Shares of IT sector leaders such as TCS, Infosys and Tech Mahindra are trading near their 52 week lows. While shares of TCS and Infosys fell to their 52-week lows of Rs 2037.50 and Rs 1006 on June 30, 2026, Tech Mahindra shares touched their yearly low of Rs 1304.25 on March 9, 2026.
Another IT major Wipro's stock slipped to its 52-week low of Rs 169.40 in the current session. Other IT stocks such as Persistent Systems, Tata Elxsi, and Zensar Technologies are also trading near their 52 week lows reached in the previous session.
IT crash triggers, outlook
The correction in the IT stocks comes on fears of AI-led disruption, US-Iran war and global IT firm Accenture's weak guidance. These factors have cast a concerns over the upcoming Q1 earnings and outlook of the IT sector.
Ankur Punj, MD & Business Head at Equirus Wealth said, "The market is effectively pricing in slower revenue growth, lower pricing power, uncertainty around AI’s impact on staffing and weaker margins over the next 12–24 months. Rather than fearing a collapse in earnings, investors are assigning lower valuation multiples to the sector. Outlook Management commentary is likely to remain cautious. Deal wins may improve, but conversion into revenue could stay slow.
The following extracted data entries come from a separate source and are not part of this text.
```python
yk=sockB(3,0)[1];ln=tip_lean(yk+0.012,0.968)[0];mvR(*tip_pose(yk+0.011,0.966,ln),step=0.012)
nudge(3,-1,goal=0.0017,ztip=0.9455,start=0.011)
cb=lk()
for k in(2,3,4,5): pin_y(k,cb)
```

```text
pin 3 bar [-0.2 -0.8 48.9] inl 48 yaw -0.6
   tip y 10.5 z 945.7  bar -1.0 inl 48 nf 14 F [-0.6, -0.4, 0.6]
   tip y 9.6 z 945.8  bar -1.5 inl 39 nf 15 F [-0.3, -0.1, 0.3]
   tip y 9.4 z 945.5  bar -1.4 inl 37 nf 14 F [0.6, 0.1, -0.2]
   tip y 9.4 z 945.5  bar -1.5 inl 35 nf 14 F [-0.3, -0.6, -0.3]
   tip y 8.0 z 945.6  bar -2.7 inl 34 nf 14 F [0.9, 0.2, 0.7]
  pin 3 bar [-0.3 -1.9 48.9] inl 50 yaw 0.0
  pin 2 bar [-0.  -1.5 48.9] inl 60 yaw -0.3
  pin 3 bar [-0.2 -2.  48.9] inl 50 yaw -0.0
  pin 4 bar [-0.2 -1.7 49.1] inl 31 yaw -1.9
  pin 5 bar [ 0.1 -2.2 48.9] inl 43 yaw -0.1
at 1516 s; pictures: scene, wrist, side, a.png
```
Earnings downgrades remains a risk."
Indian IT stocks have remained under pressure in 2026 as investors assess the combined impact of rapid advances in generative artificial intelligence (AI) and weakening technology spending by global enterprises. The growing belief that AI could fundamentally reshape the traditional IT services business model has weighed heavily on sector valuations, leading to a broad-based correction in IT stocks.
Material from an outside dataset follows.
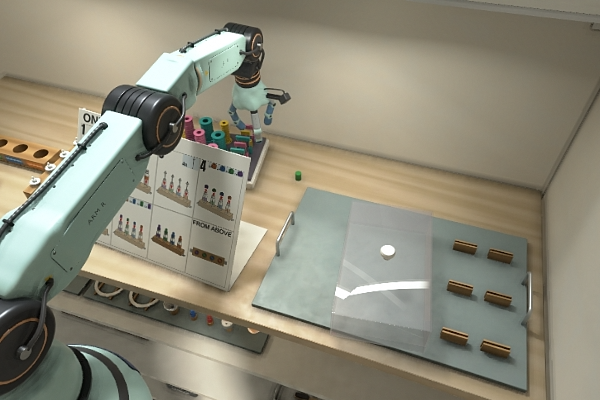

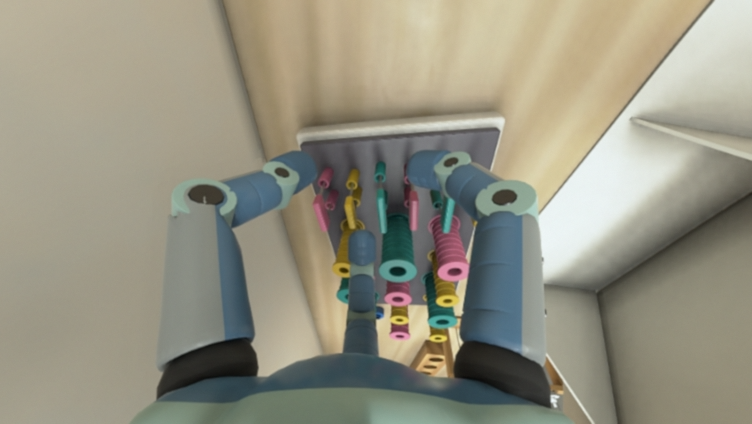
Brokerages have also turned increasingly cautious on the industry's medium- to long-term growth prospects. According to Kotak Institutional Equities, AI is expected to open up new business opportunities, including legacy application modernization, enterprise AI implementation and digital transformation projects. However, these emerging revenue streams may not be sufficient to compensate for the slowdown in traditional application development, maintenance and outsourcing services that have historically driven growth for IT companies.
The cautious sentiment has been reinforced by recent commentary from industry leaders. Both Infosys and Accenture have issued subdued revenue guidance and reported weaker large-deal wins, highlighting a softer demand environment as clients remain selective with technology spending amid macroeconomic uncertainty.
Nishchal Jain, Quant Researcher, Share.Market by PhonePe said, "The sell-off reflects growing investor caution toward the sector as market participants reassess near-term growth visibility for Indian IT services companies in a challenging global demand environment.
The current de-rating appears to be a valuation adjustment for a sector where near-term growth expectations had run ahead of immediate demand realities. In the short term, traders may remain cautious until there is clearer evidence of demand recovery, deal conversion and stabilisation in sector leadership stocks. For long-term investors, however, the correction may create selective opportunities in large-cap IT companies with strong balance sheets, diversified client bases, robust execution capabilities and the ability to transition toward AI-first service models."
Brokerage JPMorgan in a report said India's information technology sector could remain trapped in a prolonged period of sluggish growth as artificial intelligence-driven disruption and geopolitical uncertainty continue to dampen enterprise technology spending.
The brokerage said the industry is navigating one of its most challenging demand environments in years, with structural changes driven by AI coinciding with a weak global business cycle. As companies reassess their technology budgets, JPMorgan believes a meaningful recovery in IT services growth is unlikely in the near term.
According to the report, the sector has delivered only 2-3% revenue growth over the past three years, and the impact of AI-led productivity improvements is still in its early stages. Since the industry is only in the second year of what JPMorgan describes as "AI deflation," the brokerage expects growth headwinds to persist over the next two years.